Mississippi State enjoyed the emergence of Dak Prescott on its way to a 10-win season and a five-week stint as the No. 1 team in America.

Ole Miss relied on the nation’s No. 1 scoring defense to upset Alabama, win the Egg Bowl and reach a New Year’s Six Bowl.

Even Southern Miss of Conference USA tripled its win total from the previous two seasons combined with a 3-9 record last fall, and East Mississippi Community College won its third junior college national title in four years.

Football in the Magnolia State thrived in 2014, which begs the question: Which of these teams can continue the positive trend in 2015?

Let’s focus our answer to this question on the two SEC schools from the state. Both have been at it for more than a century, but never have both schools experienced such success at the same time. And, to be frank, it’s been quite a while since either school was able to sustain this kind of success for more than one year.

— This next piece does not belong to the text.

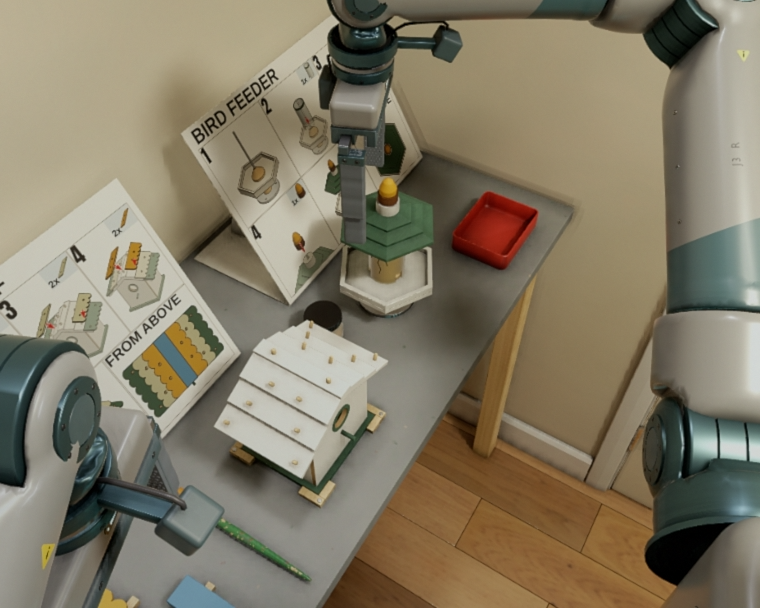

But in the modern era of college football, any program to strike it rich can maintain its prominence with more ease than ever before. It’s not easy, just easier, and the SEC affiliations both teams enjoy and the heap of money that comes with it, mixed with the added exposure both universities received last year, could lead to more success down the line.

So who is more likely to continue its run of success this fall? That would be the Mississippi State Bulldogs.

College football has recently begun following in the footsteps of pro football in evolving into a pass-happy game where winning is heavily dependent on quarterback play. Thus, with Dak Prescott returning for his senior season with plenty of experience and one more offseason to grow and develop, he should be able to lead Mississippi State to greater heights than Chad Kelly, Ryan Buchanan or Devante Kincade can at Ole Miss.

Prescott is already an established star among the college ranks, better than 99 percent of college quarterbacks in 2015. Marcus Mariota and Jameis Winston may be departing, but there will also be new emerging stars in 2015 who pattern Prescott’s rise in 2014.

If he returns to school and merely plays as well as he did last year with no evolution in his game, he’d still be one of the top 5 quarterbacks in the nation. But if he spends the offseason working with Dan Mullen’s staff, known for developing much lesser talents than Prescott into productive starters, he could be the single best quarterback in the nation.

Considering his top wideout, De’Runnya Wilson, is back as well, and considering Mullen’s offenses never fail to produce a 1,000-yard tailback, Prescott should be able to lead a pretty stout offense. Yes Mississippi State lost a ton of starters off last year’s team, but they returned the most important one.

Ole Miss lost a good number of starters as well, and while the legendary 2013 recruiting class will now enter its third year on campus, leading to lofty expectations for players like Robert Nkemdiche, Laremy Tunsil and Laquon Treadwell who are expected to go pro next spring, it lacks a proven difference-maker at the most important position on the field.

However, there’s a chance both teams maintain their standing near the top of the SEC West. But in a division loaded with talent that only got better after placing seven recruiting classes in the top 25 in the nation, Ole Miss and MSU both lost more talent than most of their divisional counterparts.

So if either is to repeat its magical 2014 run, which will already be more difficult in that neither program will catch anyone by surprise, it will be the team with perhaps the most talented star returning at any position in the SEC: Prescott and the Bulldogs.